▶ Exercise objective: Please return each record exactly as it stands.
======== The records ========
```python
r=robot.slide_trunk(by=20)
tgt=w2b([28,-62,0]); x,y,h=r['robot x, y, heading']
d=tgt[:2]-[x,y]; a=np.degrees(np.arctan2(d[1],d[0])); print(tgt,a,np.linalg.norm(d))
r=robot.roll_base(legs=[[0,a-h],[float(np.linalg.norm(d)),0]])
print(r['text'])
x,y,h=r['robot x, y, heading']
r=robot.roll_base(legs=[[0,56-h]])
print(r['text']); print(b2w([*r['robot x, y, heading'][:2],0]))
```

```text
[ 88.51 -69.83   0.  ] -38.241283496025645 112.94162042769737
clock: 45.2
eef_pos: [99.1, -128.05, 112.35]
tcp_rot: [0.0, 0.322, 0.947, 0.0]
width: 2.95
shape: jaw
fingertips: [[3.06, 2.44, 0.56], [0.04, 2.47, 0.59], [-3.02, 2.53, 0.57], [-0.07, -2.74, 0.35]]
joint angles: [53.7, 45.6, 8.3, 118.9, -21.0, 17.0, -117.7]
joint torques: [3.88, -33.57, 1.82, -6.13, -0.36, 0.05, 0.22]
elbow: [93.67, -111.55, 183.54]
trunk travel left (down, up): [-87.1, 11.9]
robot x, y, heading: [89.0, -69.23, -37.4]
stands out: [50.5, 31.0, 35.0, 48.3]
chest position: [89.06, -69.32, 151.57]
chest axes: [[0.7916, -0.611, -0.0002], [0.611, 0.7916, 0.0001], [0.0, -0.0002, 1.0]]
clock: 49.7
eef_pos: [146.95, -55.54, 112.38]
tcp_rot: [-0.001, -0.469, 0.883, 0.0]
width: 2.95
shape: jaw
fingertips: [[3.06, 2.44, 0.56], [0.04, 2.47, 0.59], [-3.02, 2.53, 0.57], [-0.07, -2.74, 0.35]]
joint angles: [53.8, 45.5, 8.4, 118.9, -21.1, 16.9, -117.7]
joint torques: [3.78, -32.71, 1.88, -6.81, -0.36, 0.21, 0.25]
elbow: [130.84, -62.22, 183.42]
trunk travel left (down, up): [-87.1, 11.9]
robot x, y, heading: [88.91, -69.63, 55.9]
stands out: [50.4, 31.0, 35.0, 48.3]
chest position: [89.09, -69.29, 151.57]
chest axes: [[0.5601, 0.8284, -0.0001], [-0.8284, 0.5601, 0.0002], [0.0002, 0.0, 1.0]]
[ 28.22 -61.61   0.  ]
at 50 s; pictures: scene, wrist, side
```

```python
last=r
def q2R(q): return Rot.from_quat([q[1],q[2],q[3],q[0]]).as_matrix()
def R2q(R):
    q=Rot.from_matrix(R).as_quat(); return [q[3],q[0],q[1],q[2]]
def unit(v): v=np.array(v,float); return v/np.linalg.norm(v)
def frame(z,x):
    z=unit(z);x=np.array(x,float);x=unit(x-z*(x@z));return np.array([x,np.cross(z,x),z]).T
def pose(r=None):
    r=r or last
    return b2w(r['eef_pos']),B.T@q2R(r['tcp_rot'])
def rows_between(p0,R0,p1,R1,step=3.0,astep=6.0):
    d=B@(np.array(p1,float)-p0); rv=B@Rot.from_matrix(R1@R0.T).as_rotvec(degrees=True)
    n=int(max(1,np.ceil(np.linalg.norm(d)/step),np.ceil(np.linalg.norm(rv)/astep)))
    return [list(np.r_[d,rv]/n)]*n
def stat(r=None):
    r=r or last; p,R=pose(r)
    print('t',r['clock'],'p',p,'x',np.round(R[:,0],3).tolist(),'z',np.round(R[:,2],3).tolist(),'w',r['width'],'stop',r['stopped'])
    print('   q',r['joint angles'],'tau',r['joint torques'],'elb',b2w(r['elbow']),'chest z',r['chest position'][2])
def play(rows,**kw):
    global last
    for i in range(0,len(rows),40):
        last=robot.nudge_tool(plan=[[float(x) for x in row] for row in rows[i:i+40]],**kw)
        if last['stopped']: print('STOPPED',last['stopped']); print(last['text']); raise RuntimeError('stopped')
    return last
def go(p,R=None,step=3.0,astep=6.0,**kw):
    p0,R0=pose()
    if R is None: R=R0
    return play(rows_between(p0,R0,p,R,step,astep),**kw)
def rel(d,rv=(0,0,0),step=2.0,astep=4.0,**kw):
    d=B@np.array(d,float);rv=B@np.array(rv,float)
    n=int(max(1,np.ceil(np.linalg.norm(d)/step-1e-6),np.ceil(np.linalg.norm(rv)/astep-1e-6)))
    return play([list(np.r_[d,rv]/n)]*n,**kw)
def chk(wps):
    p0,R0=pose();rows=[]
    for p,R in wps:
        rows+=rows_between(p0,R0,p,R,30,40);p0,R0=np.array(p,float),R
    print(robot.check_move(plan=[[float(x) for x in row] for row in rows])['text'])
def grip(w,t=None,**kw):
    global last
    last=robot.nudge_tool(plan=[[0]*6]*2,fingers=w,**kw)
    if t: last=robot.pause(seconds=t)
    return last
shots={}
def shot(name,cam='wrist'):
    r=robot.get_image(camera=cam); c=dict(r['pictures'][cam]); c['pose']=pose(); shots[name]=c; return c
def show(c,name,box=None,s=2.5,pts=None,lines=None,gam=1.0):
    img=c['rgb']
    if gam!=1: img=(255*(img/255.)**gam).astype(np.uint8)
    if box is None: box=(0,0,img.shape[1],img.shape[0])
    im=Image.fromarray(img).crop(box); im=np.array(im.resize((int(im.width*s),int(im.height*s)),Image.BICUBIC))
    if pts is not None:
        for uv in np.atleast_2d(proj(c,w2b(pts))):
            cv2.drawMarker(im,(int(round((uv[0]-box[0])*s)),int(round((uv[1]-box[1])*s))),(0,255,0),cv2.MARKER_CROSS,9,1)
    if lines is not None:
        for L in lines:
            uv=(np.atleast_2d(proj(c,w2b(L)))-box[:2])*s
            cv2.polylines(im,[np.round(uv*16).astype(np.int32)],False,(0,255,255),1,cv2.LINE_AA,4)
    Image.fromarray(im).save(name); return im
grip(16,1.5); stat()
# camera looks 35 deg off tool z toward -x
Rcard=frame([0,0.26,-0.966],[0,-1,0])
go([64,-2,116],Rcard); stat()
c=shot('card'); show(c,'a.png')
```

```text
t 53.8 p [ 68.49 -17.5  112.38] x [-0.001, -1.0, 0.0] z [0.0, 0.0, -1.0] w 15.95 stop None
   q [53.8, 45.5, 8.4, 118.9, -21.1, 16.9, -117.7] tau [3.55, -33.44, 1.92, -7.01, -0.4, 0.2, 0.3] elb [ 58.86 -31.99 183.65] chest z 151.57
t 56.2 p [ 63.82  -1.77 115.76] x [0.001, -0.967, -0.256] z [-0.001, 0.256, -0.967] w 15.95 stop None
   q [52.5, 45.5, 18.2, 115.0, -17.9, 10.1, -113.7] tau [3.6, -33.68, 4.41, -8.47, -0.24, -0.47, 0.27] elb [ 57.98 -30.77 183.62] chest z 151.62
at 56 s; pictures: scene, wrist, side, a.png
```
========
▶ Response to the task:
```python
r=robot.slide_trunk(by=20)
tgt=w2b([28,-62,0]); x,y,h=r['robot x, y, heading']
d=tgt[:2]-[x,y]; a=np.degrees(np.arctan2(d[1],d[0])); print(tgt,a,np.linalg.norm(d))
r=robot.roll_base(legs=[[0,a-h],[float(np.linalg.norm(d)),0]])
print(r['text'])
x,y,h=r['robot x, y, heading']
r=robot.roll_base(legs=[[0,56-h]])
print(r['text']); print(b2w([*r['robot x, y, heading'][:2],0]))
```

```text
[ 88.51 -69.83   0.  ] -38.241283496025645 112.94162042769737
clock: 45.2
eef_pos: [99.1, -128.05, 112.35]
tcp_rot: [0.0, 0.322, 0.947, 0.0]
width: 2.95
shape: jaw
fingertips: [[3.06, 2.44, 0.56], [0.04, 2.47, 0.59], [-3.02, 2.53, 0.57], [-0.07, -2.74, 0.35]]
joint angles: [53.7, 45.6, 8.3, 118.9, -21.0, 17.0, -117.7]
joint torques: [3.88, -33.57, 1.82, -6.13, -0.36, 0.05, 0.22]
elbow: [93.67, -111.55, 183.54]
trunk travel left (down, up): [-87.1, 11.9]
robot x, y, heading: [89.0, -69.23, -37.4]
stands out: [50.5, 31.0, 35.0, 48.3]
chest position: [89.06, -69.32, 151.57]
chest axes: [[0.7916, -0.611, -0.0002], [0.611, 0.7916, 0.0001], [0.0, -0.0002, 1.0]]
clock: 49.7
eef_pos: [146.95, -55.54, 112.38]
tcp_rot: [-0.001, -0.469, 0.883, 0.0]
width: 2.95
shape: jaw
fingertips: [[3.06, 2.44, 0.56], [0.04, 2.47, 0.59], [-3.02, 2.53, 0.57], [-0.07, -2.74, 0.35]]
joint angles: [53.8, 45.5, 8.4, 118.9, -21.1, 16.9, -117.7]
joint torques: [3.78, -32.71, 1.88, -6.81, -0.36, 0.21, 0.25]
elbow: [130.84, -62.22, 183.42]
trunk travel left (down, up): [-87.1, 11.9]
robot x, y, heading: [88.91, -69.63, 55.9]
stands out: [50.4, 31.0, 35.0, 48.3]
chest position: [89.09, -69.29, 151.57]
chest axes: [[0.5601, 0.8284, -0.0001], [-0.8284, 0.5601, 0.0002], [0.0002, 0.0, 1.0]]
[ 28.22 -61.61   0.  ]
at 50 s; pictures: scene, wrist, side
```

```python
last=r
def q2R(q): return Rot.from_quat([q[1],q[2],q[3],q[0]]).as_matrix()
def R2q(R):
    q=Rot.from_matrix(R).as_quat(); return [q[3],q[0],q[1],q[2]]
def unit(v): v=np.array(v,float); return v/np.linalg.norm(v)
def frame(z,x):
    z=unit(z);x=np.array(x,float);x=unit(x-z*(x@z));return np.array([x,np.cross(z,x),z]).T
def pose(r=None):
    r=r or last
    return b2w(r['eef_pos']),B.T@q2R(r['tcp_rot'])
def rows_between(p0,R0,p1,R1,step=3.0,astep=6.0):
    d=B@(np.array(p1,float)-p0); rv=B@Rot.from_matrix(R1@R0.T).as_rotvec(degrees=True)
    n=int(max(1,np.ceil(np.linalg.norm(d)/step),np.ceil(np.linalg.norm(rv)/astep)))
    return [list(np.r_[d,rv]/n)]*n
def stat(r=None):
    r=r or last; p,R=pose(r)
    print('t',r['clock'],'p',p,'x',np.round(R[:,0],3).tolist(),'z',np.round(R[:,2],3).tolist(),'w',r['width'],'stop',r['stopped'])
    print('   q',r['joint angles'],'tau',r['joint torques'],'elb',b2w(r['elbow']),'chest z',r['chest position'][2])
def play(rows,**kw):
    global last
    for i in range(0,len(rows),40):
        last=robot.nudge_tool(plan=[[float(x) for x in row] for row in rows[i:i+40]],**kw)
        if last['stopped']: print('STOPPED',last['stopped']); print(last['text']); raise RuntimeError('stopped')
    return last
def go(p,R=None,step=3.0,astep=6.0,**kw):
    p0,R0=pose()
    if R is None: R=R0
    return play(rows_between(p0,R0,p,R,step,astep),**kw)
def rel(d,rv=(0,0,0),step=2.0,astep=4.0,**kw):
    d=B@np.array(d,float);rv=B@np.array(rv,float)
    n=int(max(1,np.ceil(np.linalg.norm(d)/step-1e-6),np.ceil(np.linalg.norm(rv)/astep-1e-6)))
    return play([list(np.r_[d,rv]/n)]*n,**kw)
def chk(wps):
    p0,R0=pose();rows=[]
    for p,R in wps:
        rows+=rows_between(p0,R0,p,R,30,40);p0,R0=np.array(p,float),R
    print(robot.check_move(plan=[[float(x) for x in row] for row in rows])['text'])
def grip(w,t=None,**kw):
    global last
    last=robot.nudge_tool(plan=[[0]*6]*2,fingers=w,**kw)
    if t: last=robot.pause(seconds=t)
    return last
shots={}
def shot(name,cam='wrist'):
    r=robot.get_image(camera=cam); c=dict(r['pictures'][cam]); c['pose']=pose(); shots[name]=c; return c
def show(c,name,box=None,s=2.5,pts=None,lines=None,gam=1.0):
    img=c['rgb']
    if gam!=1: img=(255*(img/255.)**gam).astype(np.uint8)
    if box is None: box=(0,0,img.shape[1],img.shape[0])
    im=Image.fromarray(img).crop(box); im=np.array(im.resize((int(im.width*s),int(im.height*s)),Image.BICUBIC))
    if pts is not None:
        for uv in np.atleast_2d(proj(c,w2b(pts))):
            cv2.drawMarker(im,(int(round((uv[0]-box[0])*s)),int(round((uv[1]-box[1])*s))),(0,255,0),cv2.MARKER_CROSS,9,1)
    if lines is not None:
        for L in lines:
            uv=(np.atleast_2d(proj(c,w2b(L)))-box[:2])*s
            cv2.polylines(im,[np.round(uv*16).astype(np.int32)],False,(0,255,255),1,cv2.LINE_AA,4)
    Image.fromarray(im).save(name); return im
grip(16,1.5); stat()
# camera looks 35 deg off tool z toward -x
Rcard=frame([0,0.26,-0.966],[0,-1,0])
go([64,-2,116],Rcard); stat()
c=shot('card'); show(c,'a.png')
```

```text
t 53.8 p [ 68.49 -17.5  112.38] x [-0.001, -1.0, 0.0] z [0.0, 0.0, -1.0] w 15.95 stop None
   q [53.8, 45.5, 8.4, 118.9, -21.1, 16.9, -117.7] tau [3.55, -33.44, 1.92, -7.01, -0.4, 0.2, 0.3] elb [ 58.86 -31.99 183.65] chest z 151.57
t 56.2 p [ 63.82  -1.77 115.76] x [0.001, -0.967, -0.256] z [-0.001, 0.256, -0.967] w 15.95 stop None
   q [52.5, 45.5, 18.2, 115.0, -17.9, 10.1, -113.7] tau [3.6, -33.68, 4.41, -8.47, -0.24, -0.47, 0.27] elb [ 57.98 -30.77 183.62] chest z 151.62
at 56 s; pictures: scene, wrist, side, a.png
```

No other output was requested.